Satellite Brightness Threatens Ground-based Astronomy, Research Shows

University of Arizona researchers are part of an international study confirming that deployed satellites like those that provide broadband internet and mobile phone service are as bright as the brightest stars seen by the unaided eye.

The finding could pose challenges to astronomy as nations and companies launch more and more satellite megaconstellations—large networks of bright satellites—into space. The research was published online today in the journal Nature.

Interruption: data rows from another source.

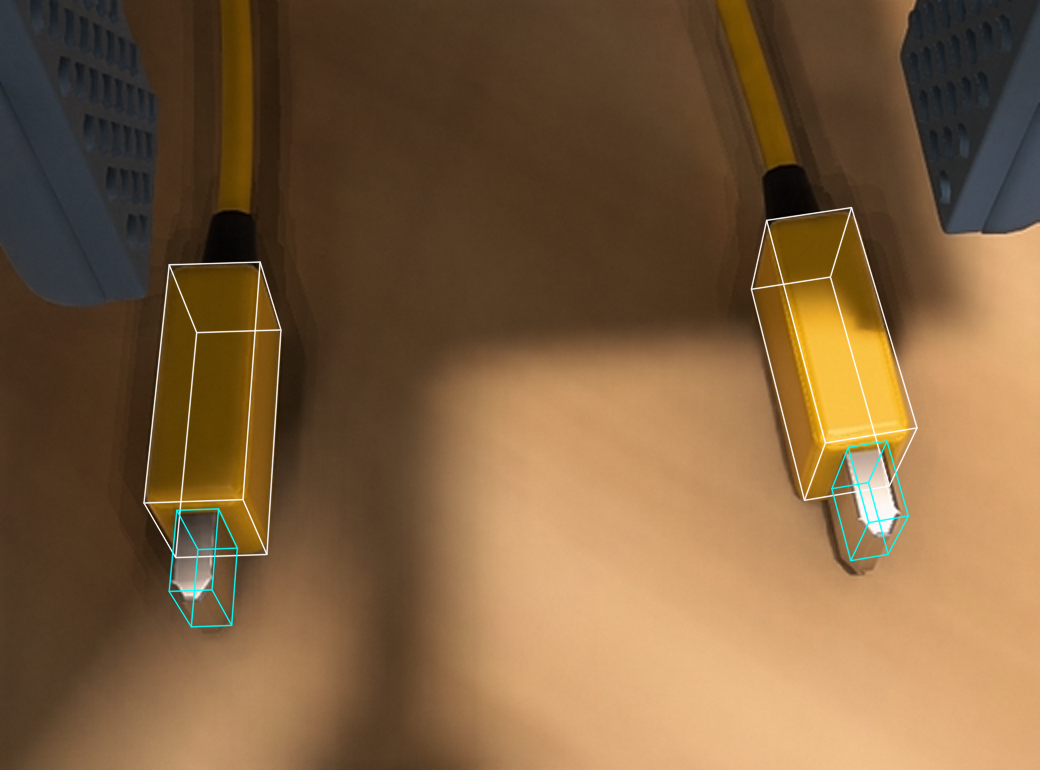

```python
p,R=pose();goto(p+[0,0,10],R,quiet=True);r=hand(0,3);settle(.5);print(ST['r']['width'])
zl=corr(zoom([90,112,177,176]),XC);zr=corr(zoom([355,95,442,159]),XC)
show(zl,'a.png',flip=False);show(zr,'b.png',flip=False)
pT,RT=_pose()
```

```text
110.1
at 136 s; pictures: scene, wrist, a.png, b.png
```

“The proliferation of satellite megaconstellations will have a profound impact on ground-based astronomy. Sunlight reflected by these satellites will leave trails on the images taken by existing and upcoming ground-based surveys such as the Vera C. Rubin Observatory in Chile, making it challenging to do astronomical research,” said Vishnu Reddy, professor of planetary sciences at the university’s Lunar and Planetary Laboratory and director of the Space4 Center.

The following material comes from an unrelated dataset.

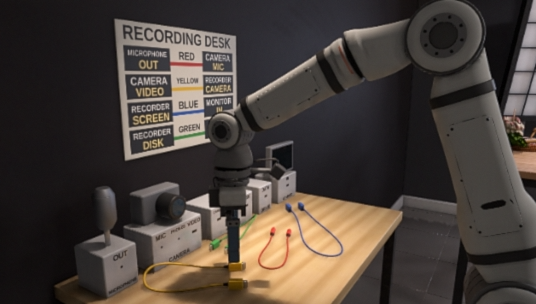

The University of Arizona is a member of the International Astronomical Union Centre for the Protection of the Dark and Quiet Sky from Satellite Constellation Interference.

As satellites in low-Earth orbit move across the sky, they reflect light from the sun back down to Earth, especially during the first few hours after sunset and the first few hours before sunrise. As more companies launch networks of satellites into low-Earth orbit, a clear view of the night sky is becoming rarer.

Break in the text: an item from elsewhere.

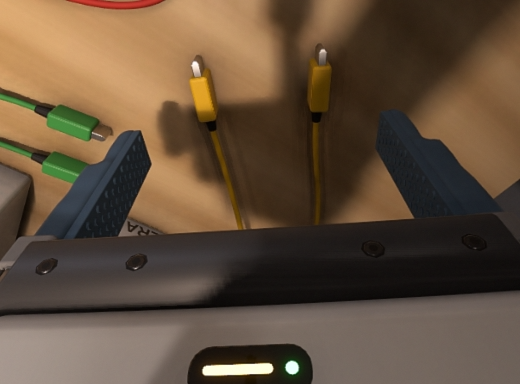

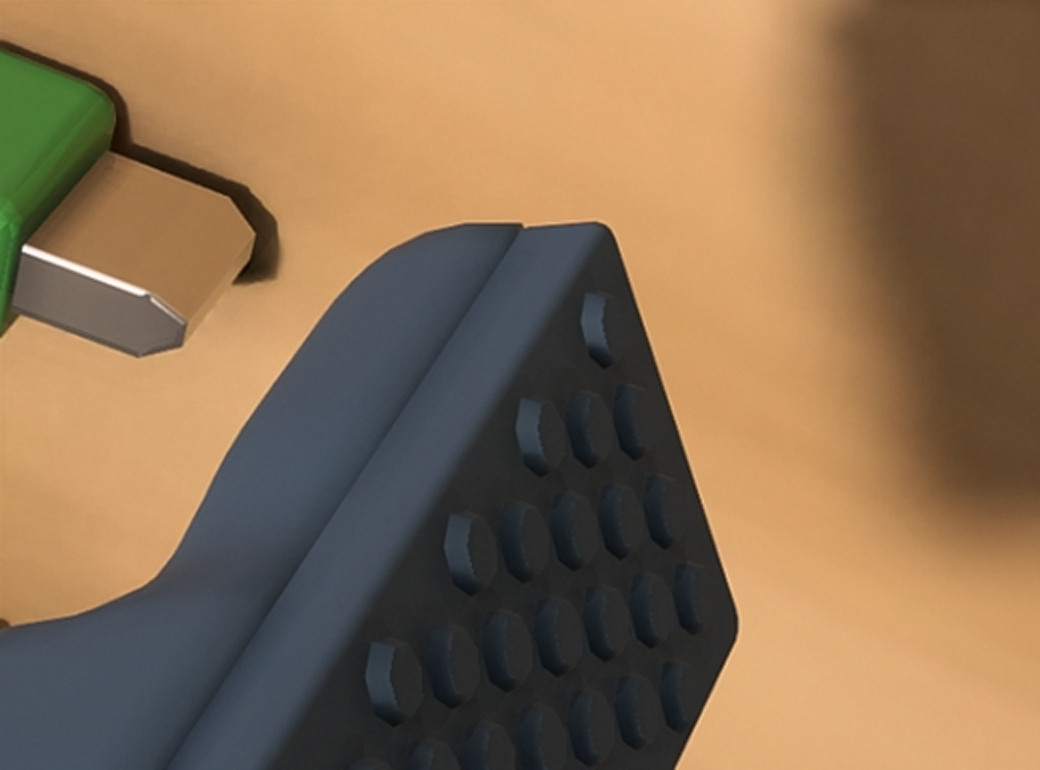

To better understand how the brightness of megaconstellations could impact astronomers’ ability to observe the dark night sky, the research team studied AST SpaceMobile’s BlueWalker 3, which was launched into low-Earth orbit, about 1,200 miles above Earth, on Sept. 10, 2022.

In November 2022, AST SpaceMobile announced that the satellite, a prototype for the company’s BlueBird satellite megaconstellation, had unfurled the largest telecommunications array, spanning 693 square feet.

As part of the international effort and in partnership with Starizona, a Tucson-based small business, Reddy and two graduate students built a small ground-based sensor with a camera lens that accurately measured the brightness of the BlueWalker 3 satellite. 

Astronomers use a scale to measure the brightness of stars in the night sky. The brightness of the stars we can see with an unaided eye ranges from minus 1 at the brightest to 6 at the faintest. Sirius, the brightest star, is minus 1. Planets like Venus can sometimes be brighter--closer to minus 4. Reddy and his UArizona team measured BlueWalker 3 at visual magnitude 0.4 — closer to the brightest stars seen in the night sky.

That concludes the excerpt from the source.